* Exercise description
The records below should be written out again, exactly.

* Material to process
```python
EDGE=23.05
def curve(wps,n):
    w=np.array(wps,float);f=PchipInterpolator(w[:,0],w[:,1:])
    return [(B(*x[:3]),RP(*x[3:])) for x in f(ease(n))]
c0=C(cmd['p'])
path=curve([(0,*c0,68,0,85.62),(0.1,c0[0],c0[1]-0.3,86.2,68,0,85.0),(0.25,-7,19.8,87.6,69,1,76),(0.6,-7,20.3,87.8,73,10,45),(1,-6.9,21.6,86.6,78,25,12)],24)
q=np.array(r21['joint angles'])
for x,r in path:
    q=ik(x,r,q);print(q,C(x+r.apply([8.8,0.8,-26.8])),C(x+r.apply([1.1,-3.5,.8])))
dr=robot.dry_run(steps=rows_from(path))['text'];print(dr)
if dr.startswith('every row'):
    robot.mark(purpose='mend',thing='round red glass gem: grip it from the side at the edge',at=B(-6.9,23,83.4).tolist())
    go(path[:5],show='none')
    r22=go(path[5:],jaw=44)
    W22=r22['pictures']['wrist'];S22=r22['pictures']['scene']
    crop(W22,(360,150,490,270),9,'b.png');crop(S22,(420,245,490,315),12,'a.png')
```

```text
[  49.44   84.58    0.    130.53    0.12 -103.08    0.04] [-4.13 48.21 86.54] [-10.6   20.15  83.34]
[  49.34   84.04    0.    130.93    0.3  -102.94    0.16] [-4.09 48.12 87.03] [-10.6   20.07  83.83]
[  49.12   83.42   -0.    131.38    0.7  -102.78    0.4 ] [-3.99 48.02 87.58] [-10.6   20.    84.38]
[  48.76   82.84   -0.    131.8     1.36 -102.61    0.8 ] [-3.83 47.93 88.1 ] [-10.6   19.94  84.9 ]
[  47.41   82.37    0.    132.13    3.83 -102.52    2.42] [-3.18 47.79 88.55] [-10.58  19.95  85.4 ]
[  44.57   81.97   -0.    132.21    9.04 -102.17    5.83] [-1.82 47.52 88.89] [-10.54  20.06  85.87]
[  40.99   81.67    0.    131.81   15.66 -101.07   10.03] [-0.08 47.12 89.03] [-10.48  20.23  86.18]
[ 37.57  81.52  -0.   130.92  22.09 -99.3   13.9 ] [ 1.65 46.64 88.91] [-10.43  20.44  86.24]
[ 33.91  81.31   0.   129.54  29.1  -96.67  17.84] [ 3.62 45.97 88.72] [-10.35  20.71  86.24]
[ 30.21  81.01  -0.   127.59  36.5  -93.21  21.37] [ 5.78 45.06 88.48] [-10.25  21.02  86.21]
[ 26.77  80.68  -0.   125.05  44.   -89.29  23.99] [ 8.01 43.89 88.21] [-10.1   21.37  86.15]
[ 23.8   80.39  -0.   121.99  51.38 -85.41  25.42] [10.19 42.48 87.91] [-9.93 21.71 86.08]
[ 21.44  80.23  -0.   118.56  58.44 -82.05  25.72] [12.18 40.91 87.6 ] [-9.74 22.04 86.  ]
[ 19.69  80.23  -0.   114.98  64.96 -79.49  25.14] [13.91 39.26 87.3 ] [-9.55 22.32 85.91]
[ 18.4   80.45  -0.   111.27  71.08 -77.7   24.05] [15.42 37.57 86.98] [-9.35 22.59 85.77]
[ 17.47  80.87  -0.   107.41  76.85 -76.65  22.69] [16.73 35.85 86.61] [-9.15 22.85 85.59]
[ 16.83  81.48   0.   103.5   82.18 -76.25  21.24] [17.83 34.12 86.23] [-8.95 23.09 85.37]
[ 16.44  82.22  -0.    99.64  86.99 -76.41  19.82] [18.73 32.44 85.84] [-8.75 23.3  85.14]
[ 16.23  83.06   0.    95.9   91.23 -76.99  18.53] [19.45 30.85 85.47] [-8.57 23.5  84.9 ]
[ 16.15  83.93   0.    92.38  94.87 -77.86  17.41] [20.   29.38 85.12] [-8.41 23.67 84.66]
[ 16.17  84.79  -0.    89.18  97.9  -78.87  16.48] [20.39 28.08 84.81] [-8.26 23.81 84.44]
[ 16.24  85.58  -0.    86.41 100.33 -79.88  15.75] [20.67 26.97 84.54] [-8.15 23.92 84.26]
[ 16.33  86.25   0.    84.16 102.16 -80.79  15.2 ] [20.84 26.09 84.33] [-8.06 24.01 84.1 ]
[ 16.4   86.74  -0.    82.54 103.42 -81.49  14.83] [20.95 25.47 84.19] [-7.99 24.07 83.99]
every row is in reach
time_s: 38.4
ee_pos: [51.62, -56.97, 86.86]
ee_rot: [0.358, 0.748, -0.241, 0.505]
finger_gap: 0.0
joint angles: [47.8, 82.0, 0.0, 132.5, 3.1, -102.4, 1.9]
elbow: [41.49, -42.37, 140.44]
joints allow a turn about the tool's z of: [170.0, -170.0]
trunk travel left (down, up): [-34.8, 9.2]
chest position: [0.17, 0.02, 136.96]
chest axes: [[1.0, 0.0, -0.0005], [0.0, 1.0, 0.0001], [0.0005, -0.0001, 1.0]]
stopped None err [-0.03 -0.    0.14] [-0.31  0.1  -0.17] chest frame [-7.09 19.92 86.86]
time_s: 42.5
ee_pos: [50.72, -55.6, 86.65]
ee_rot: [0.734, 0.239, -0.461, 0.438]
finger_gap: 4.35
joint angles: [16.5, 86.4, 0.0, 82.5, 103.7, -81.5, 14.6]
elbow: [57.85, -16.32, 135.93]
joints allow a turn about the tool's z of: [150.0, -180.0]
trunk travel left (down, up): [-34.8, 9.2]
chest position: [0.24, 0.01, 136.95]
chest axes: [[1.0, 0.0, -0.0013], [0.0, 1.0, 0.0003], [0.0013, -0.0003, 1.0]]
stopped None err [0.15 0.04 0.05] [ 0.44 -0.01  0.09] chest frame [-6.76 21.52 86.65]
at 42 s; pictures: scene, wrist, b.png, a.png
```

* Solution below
```python
EDGE=23.05
def curve(wps,n):
    w=np.array(wps,float);f=PchipInterpolator(w[:,0],w[:,1:])
    return [(B(*x[:3]),RP(*x[3:])) for x in f(ease(n))]
c0=C(cmd['p'])
path=curve([(0,*c0,68,0,85.62),(0.1,c0[0],c0[1]-0.3,86.2,68,0,85.0),(0.25,-7,19.8,87.6,69,1,76),(0.6,-7,20.3,87.8,73,10,45),(1,-6.9,21.6,86.6,78,25,12)],24)
q=np.array(r21['joint angles'])
for x,r in path:
    q=ik(x,r,q);print(q,C(x+r.apply([8.8,0.8,-26.8])),C(x+r.apply([1.1,-3.5,.8])))
dr=robot.dry_run(steps=rows_from(path))['text'];print(dr)
if dr.startswith('every row'):
    robot.mark(purpose='mend',thing='round red glass gem: grip it from the side at the edge',at=B(-6.9,23,83.4).tolist())
    go(path[:5],show='none')
    r22=go(path[5:],jaw=44)
    W22=r22['pictures']['wrist'];S22=r22['pictures']['scene']
    crop(W22,(360,150,490,270),9,'b.png');crop(S22,(420,245,490,315),12,'a.png')
```

```text
[  49.44   84.58    0.    130.53    0.12 -103.08    0.04] [-4.13 48.21 86.54] [-10.6   20.15  83.34]
[  49.34   84.04    0.    130.93    0.3  -102.94    0.16] [-4.09 48.12 87.03] [-10.6   20.07  83.83]
[  49.12   83.42   -0.    131.38    0.7  -102.78    0.4 ] [-3.99 48.02 87.58] [-10.6   20.    84.38]
[  48.76   82.84   -0.    131.8     1.36 -102.61    0.8 ] [-3.83 47.93 88.1 ] [-10.6   19.94  84.9 ]
[  47.41   82.37    0.    132.13    3.83 -102.52    2.42] [-3.18 47.79 88.55] [-10.58  19.95  85.4 ]
[  44.57   81.97   -0.    132.21    9.04 -102.17    5.83] [-1.82 47.52 88.89] [-10.54  20.06  85.87]
[  40.99   81.67    0.    131.81   15.66 -101.07   10.03] [-0.08 47.12 89.03] [-10.48  20.23  86.18]
[ 37.57  81.52  -0.   130.92  22.09 -99.3   13.9 ] [ 1.65 46.64 88.91] [-10.43  20.44  86.24]
[ 33.91  81.31   0.   129.54  29.1  -96.67  17.84] [ 3.62 45.97 88.72] [-10.35  20.71  86.24]
[ 30.21  81.01  -0.   127.59  36.5  -93.21  21.37] [ 5.78 45.06 88.48] [-10.25  21.02  86.21]
[ 26.77  80.68  -0.   125.05  44.   -89.29  23.99] [ 8.01 43.89 88.21] [-10.1   21.37  86.15]
[ 23.8   80.39  -0.   121.99  51.38 -85.41  25.42] [10.19 42.48 87.91] [-9.93 21.71 86.08]
[ 21.44  80.23  -0.   118.56  58.44 -82.05  25.72] [12.18 40.91 87.6 ] [-9.74 22.04 86.  ]
[ 19.69  80.23  -0.   114.98  64.96 -79.49  25.14] [13.91 39.26 87.3 ] [-9.55 22.32 85.91]
[ 18.4   80.45  -0.   111.27  71.08 -77.7   24.05] [15.42 37.57 86.98] [-9.35 22.59 85.77]
[ 17.47  80.87  -0.   107.41  76.85 -76.65  22.69] [16.73 35.85 86.61] [-9.15 22.85 85.59]
[ 16.83  81.48   0.   103.5   82.18 -76.25  21.24] [17.83 34.12 86.23] [-8.95 23.09 85.37]
[ 16.44  82.22  -0.    99.64  86.99 -76.41  19.82] [18.73 32.44 85.84] [-8.75 23.3  85.14]
[ 16.23  83.06   0.    95.9   91.23 -76.99  18.53] [19.45 30.85 85.47] [-8.57 23.5  84.9 ]
[ 16.15  83.93   0.    92.38  94.87 -77.86  17.41] [20.   29.38 85.12] [-8.41 23.67 84.66]
[ 16.17  84.79  -0.    89.18  97.9  -78.87  16.48] [20.39 28.08 84.81] [-8.26 23.81 84.44]
[ 16.24  85.58  -0.    86.41 100.33 -79.88  15.75] [20.67 26.97 84.54] [-8.15 23.92 84.26]
[ 16.33  86.25   0.    84.16 102.16 -80.79  15.2 ] [20.84 26.09 84.33] [-8.06 24.01 84.1 ]
[ 16.4   86.74  -0.    82.54 103.42 -81.49  14.83] [20.95 25.47 84.19] [-7.99 24.07 83.99]
every row is in reach
time_s: 38.4
ee_pos: [51.62, -56.97, 86.86]
ee_rot: [0.358, 0.748, -0.241, 0.505]
finger_gap: 0.0
joint angles: [47.8, 82.0, 0.0, 132.5, 3.1, -102.4, 1.9]
elbow: [41.49, -42.37, 140.44]
joints allow a turn about the tool's z of: [170.0, -170.0]
trunk travel left (down, up): [-34.8, 9.2]
chest position: [0.17, 0.02, 136.96]
chest axes: [[1.0, 0.0, -0.0005], [0.0, 1.0, 0.0001], [0.0005, -0.0001, 1.0]]
stopped None err [-0.03 -0.    0.14] [-0.31  0.1  -0.17] chest frame [-7.09 19.92 86.86]
time_s: 42.5
ee_pos: [50.72, -55.6, 86.65]
ee_rot: [0.734, 0.239, -0.461, 0.438]
finger_gap: 4.35
joint angles: [16.5, 86.4, 0.0, 82.5, 103.7, -81.5, 14.6]
elbow: [57.85, -16.32, 135.93]
joints allow a turn about the tool's z of: [150.0, -180.0]
trunk travel left (down, up): [-34.8, 9.2]
chest position: [0.24, 0.01, 136.95]
chest axes: [[1.0, 0.0, -0.0013], [0.0, 1.0, 0.0003], [0.0013, -0.0003, 1.0]]
stopped None err [0.15 0.04 0.05] [ 0.44 -0.01  0.09] chest frame [-6.76 21.52 86.65]
at 42 s; pictures: scene, wrist, b.png, a.png
```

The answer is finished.